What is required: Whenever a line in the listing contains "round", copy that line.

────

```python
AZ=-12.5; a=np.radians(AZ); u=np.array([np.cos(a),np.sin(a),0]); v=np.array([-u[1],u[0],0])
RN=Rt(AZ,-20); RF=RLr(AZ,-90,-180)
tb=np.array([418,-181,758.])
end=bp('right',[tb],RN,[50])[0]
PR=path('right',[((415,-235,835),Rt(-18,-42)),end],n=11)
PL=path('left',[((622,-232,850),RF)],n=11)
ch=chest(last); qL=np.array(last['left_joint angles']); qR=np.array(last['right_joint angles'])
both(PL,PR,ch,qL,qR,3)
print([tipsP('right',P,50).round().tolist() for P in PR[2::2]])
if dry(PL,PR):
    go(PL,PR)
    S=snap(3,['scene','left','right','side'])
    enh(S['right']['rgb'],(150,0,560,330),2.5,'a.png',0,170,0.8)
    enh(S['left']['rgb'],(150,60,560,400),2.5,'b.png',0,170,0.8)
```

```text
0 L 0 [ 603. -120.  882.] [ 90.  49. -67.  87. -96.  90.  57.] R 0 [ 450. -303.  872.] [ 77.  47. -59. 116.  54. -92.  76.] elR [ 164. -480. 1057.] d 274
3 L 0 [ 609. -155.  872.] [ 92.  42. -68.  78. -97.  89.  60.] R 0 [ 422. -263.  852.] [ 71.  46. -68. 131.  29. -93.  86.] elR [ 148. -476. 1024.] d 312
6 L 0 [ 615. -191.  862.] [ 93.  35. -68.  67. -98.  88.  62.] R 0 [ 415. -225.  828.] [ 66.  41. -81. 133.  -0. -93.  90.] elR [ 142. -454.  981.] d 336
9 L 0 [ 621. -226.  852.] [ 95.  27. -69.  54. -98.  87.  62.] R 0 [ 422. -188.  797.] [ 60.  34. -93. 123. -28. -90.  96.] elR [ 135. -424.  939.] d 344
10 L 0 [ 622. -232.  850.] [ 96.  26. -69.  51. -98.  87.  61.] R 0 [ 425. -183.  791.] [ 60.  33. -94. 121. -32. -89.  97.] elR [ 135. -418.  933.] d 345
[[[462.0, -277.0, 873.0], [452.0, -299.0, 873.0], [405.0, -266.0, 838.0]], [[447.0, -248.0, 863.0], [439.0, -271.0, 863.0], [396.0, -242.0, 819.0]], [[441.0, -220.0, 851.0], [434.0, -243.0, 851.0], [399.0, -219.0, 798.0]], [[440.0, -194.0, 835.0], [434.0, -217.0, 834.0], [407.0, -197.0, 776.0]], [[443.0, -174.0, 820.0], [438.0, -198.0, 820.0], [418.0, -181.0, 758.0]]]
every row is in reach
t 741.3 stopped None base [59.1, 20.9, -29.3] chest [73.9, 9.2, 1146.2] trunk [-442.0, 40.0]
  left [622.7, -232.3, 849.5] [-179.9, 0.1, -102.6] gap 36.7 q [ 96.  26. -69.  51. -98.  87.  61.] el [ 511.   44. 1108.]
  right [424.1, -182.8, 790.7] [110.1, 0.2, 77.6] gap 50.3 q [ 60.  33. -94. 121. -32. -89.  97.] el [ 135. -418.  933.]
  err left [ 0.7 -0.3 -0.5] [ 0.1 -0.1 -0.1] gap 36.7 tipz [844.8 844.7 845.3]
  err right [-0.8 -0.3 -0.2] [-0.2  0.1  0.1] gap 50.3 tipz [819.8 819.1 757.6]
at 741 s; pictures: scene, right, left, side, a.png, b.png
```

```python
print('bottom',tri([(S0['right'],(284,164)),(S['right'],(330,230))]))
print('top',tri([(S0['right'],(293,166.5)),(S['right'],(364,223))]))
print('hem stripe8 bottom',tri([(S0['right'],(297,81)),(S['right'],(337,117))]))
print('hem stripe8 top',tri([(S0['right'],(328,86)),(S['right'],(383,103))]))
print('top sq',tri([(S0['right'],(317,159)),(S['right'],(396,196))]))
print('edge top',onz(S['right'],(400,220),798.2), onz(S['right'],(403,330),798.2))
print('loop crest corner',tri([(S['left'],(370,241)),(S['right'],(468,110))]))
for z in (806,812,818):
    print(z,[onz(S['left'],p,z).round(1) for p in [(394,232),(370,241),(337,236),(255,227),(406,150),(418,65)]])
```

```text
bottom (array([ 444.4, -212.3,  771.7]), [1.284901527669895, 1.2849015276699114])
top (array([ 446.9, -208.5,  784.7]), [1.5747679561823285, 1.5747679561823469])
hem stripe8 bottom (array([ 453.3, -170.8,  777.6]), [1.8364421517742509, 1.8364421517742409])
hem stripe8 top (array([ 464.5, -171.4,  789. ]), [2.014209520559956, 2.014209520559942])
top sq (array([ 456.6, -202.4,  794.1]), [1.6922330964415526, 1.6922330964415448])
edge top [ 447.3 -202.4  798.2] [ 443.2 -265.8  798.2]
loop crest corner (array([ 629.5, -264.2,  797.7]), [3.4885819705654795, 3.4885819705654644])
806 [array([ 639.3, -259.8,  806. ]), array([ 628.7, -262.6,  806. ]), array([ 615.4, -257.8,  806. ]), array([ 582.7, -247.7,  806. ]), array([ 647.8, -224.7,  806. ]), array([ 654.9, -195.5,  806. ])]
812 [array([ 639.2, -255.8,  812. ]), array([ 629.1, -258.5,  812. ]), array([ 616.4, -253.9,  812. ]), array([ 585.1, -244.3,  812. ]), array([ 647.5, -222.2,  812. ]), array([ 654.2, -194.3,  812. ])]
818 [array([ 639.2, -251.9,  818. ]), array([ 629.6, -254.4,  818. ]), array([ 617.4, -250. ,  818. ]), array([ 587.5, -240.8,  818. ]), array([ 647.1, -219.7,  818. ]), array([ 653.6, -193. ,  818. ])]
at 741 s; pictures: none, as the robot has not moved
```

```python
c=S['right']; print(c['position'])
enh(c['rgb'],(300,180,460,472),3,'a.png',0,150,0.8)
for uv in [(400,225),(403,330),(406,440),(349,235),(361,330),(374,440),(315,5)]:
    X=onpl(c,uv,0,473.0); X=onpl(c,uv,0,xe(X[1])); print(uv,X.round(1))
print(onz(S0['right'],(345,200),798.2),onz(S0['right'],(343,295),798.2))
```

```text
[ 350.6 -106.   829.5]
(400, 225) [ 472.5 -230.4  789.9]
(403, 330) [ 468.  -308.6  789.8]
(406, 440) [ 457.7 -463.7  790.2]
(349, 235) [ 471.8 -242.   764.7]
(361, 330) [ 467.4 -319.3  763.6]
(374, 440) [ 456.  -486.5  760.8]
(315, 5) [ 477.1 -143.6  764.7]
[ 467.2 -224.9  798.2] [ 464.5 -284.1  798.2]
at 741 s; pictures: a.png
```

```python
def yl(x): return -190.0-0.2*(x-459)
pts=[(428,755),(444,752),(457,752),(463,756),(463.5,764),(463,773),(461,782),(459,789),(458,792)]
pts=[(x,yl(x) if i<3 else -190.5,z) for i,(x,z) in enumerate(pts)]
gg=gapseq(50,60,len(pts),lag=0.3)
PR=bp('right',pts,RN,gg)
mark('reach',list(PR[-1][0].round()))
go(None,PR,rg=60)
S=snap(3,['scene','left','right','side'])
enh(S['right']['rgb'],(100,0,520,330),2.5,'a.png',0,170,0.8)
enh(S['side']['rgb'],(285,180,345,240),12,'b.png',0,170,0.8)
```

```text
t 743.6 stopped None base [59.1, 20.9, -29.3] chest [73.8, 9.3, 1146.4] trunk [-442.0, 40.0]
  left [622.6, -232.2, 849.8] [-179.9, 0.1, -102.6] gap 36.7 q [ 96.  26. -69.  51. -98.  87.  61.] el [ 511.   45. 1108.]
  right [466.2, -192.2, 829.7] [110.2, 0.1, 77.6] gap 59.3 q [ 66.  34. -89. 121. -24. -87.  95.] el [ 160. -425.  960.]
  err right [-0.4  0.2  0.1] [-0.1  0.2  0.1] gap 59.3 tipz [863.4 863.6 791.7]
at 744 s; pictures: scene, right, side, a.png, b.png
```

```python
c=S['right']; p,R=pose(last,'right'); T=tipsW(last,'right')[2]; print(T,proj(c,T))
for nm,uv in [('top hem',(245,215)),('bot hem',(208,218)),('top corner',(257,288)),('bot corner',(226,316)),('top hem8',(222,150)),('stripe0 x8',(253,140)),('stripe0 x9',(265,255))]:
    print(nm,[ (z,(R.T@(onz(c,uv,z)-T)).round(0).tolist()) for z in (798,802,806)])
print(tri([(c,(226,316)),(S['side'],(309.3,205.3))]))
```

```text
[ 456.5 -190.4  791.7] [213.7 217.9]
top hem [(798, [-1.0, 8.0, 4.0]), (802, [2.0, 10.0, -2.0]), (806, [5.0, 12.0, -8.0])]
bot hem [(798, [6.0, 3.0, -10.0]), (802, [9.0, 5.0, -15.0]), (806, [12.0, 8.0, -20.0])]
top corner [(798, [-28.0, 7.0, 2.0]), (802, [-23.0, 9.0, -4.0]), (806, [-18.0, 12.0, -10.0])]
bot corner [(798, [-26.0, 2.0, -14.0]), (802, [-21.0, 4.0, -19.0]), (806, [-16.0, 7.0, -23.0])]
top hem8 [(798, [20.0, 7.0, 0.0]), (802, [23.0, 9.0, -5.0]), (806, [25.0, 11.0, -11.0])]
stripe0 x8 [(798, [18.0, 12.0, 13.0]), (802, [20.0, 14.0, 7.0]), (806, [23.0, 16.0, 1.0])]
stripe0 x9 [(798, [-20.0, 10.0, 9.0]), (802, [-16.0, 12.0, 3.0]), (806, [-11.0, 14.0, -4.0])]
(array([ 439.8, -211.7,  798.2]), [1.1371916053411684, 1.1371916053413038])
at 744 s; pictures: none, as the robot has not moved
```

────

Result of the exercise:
print([tipsP('right',P,50).round().tolist() for P in PR[2::2]])
    print(z,[onz(S['left'],p,z).round(1) for p in [(394,232),(370,241),(337,236),(255,227),(406,150),(418,65)]])
    X=onpl(c,uv,0,473.0); X=onpl(c,uv,0,xe(X[1])); print(uv,X.round(1))
mark('reach',list(PR[-1][0].round()))
    print(nm,[ (z,(R.T@(onz(c,uv,z)-T)).round(0).tolist()) for z in (798,802,806)])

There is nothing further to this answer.